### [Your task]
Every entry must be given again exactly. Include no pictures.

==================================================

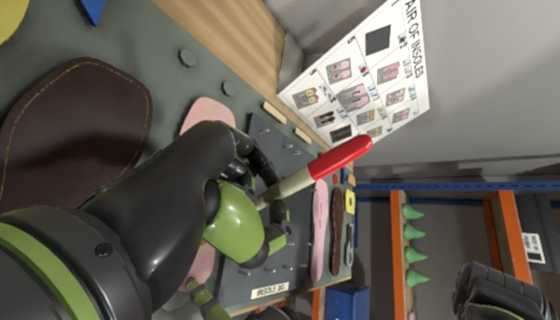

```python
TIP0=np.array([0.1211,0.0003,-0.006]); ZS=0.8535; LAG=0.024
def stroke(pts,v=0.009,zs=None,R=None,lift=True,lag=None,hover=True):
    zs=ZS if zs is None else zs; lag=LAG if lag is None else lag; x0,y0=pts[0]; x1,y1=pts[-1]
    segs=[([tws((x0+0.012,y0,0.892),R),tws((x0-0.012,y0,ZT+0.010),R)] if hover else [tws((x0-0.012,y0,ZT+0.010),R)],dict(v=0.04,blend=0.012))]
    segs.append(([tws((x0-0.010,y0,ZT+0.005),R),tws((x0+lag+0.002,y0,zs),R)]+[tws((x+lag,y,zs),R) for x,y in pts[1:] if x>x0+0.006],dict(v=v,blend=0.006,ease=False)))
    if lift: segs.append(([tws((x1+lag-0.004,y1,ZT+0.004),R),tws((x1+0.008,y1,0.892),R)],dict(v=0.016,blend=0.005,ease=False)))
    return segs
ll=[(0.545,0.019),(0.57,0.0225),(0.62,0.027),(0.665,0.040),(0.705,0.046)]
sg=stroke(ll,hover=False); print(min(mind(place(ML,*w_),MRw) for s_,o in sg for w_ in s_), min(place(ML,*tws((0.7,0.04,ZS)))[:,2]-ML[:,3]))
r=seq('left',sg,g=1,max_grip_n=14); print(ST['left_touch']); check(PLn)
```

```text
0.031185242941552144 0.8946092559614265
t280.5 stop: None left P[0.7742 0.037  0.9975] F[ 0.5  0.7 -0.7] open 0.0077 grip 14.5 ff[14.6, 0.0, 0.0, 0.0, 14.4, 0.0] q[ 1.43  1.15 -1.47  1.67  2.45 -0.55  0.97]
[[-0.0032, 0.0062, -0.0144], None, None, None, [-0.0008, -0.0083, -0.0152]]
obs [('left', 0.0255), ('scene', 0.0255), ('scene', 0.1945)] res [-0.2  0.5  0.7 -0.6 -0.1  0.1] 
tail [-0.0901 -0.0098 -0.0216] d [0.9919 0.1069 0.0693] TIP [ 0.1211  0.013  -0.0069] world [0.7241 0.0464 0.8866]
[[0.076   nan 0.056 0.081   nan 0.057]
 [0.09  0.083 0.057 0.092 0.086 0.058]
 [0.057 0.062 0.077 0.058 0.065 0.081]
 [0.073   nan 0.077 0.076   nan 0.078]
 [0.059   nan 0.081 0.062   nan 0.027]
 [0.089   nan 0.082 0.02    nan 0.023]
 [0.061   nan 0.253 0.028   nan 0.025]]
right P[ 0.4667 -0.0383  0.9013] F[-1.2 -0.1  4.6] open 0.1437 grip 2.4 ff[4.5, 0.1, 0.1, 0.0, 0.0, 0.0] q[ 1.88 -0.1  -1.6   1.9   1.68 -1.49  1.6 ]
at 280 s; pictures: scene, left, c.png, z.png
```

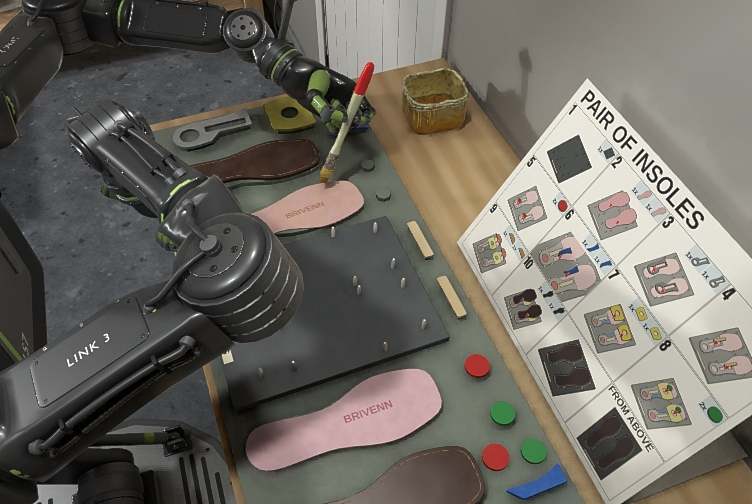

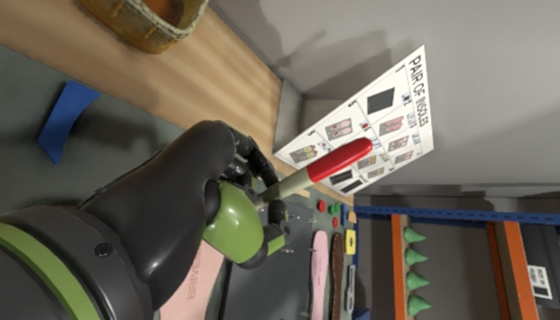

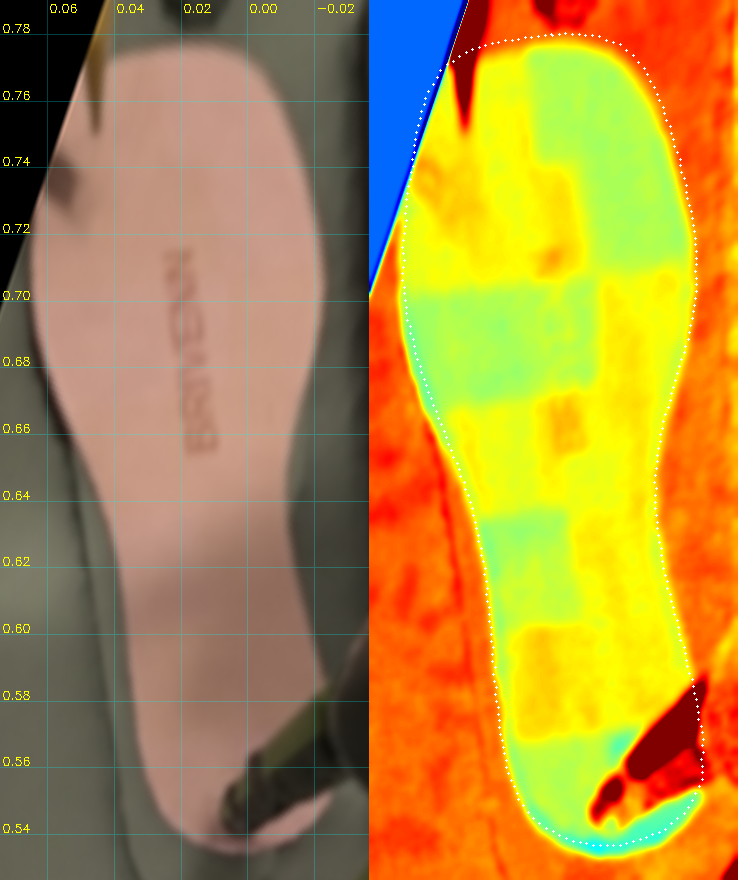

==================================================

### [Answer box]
```python
TIP0=np.array([0.1211,0.0003,-0.006]); ZS=0.8535; LAG=0.024
def stroke(pts,v=0.009,zs=None,R=None,lift=True,lag=None,hover=True):
    zs=ZS if zs is None else zs; lag=LAG if lag is None else lag; x0,y0=pts[0]; x1,y1=pts[-1]
    segs=[([tws((x0+0.012,y0,0.892),R),tws((x0-0.012,y0,ZT+0.010),R)] if hover else [tws((x0-0.012,y0,ZT+0.010),R)],dict(v=0.04,blend=0.012))]
    segs.append(([tws((x0-0.010,y0,ZT+0.005),R),tws((x0+lag+0.002,y0,zs),R)]+[tws((x+lag,y,zs),R) for x,y in pts[1:] if x>x0+0.006],dict(v=v,blend=0.006,ease=False)))
    if lift: segs.append(([tws((x1+lag-0.004,y1,ZT+0.004),R),tws((x1+0.008,y1,0.892),R)],dict(v=0.016,blend=0.005,ease=False)))
    return segs
ll=[(0.545,0.019),(0.57,0.0225),(0.62,0.027),(0.665,0.040),(0.705,0.046)]
sg=stroke(ll,hover=False); print(min(mind(place(ML,*w_),MRw) for s_,o in sg for w_ in s_), min(place(ML,*tws((0.7,0.04,ZS)))[:,2]-ML[:,3]))
r=seq('left',sg,g=1,max_grip_n=14); print(ST['left_touch']); check(PLn)
```

```text
0.031185242941552144 0.8946092559614265
t280.5 stop: None left P[0.7742 0.037  0.9975] F[ 0.5  0.7 -0.7] open 0.0077 grip 14.5 ff[14.6, 0.0, 0.0, 0.0, 14.4, 0.0] q[ 1.43  1.15 -1.47  1.67  2.45 -0.55  0.97]
[[-0.0032, 0.0062, -0.0144], None, None, None, [-0.0008, -0.0083, -0.0152]]
obs [('left', 0.0255), ('scene', 0.0255), ('scene', 0.1945)] res [-0.2  0.5  0.7 -0.6 -0.1  0.1] 
tail [-0.0901 -0.0098 -0.0216] d [0.9919 0.1069 0.0693] TIP [ 0.1211  0.013  -0.0069] world [0.7241 0.0464 0.8866]
[[0.076   nan 0.056 0.081   nan 0.057]
 [0.09  0.083 0.057 0.092 0.086 0.058]
 [0.057 0.062 0.077 0.058 0.065 0.081]
 [0.073   nan 0.077 0.076   nan 0.078]
 [0.059   nan 0.081 0.062   nan 0.027]
 [0.089   nan 0.082 0.02    nan 0.023]
 [0.061   nan 0.253 0.028   nan 0.025]]
right P[ 0.4667 -0.0383  0.9013] F[-1.2 -0.1  4.6] open 0.1437 grip 2.4 ff[4.5, 0.1, 0.1, 0.0, 0.0, 0.0] q[ 1.88 -0.1  -1.6   1.9   1.68 -1.49  1.6 ]
at 280 s; pictures: scene, left, c.png, z.png
```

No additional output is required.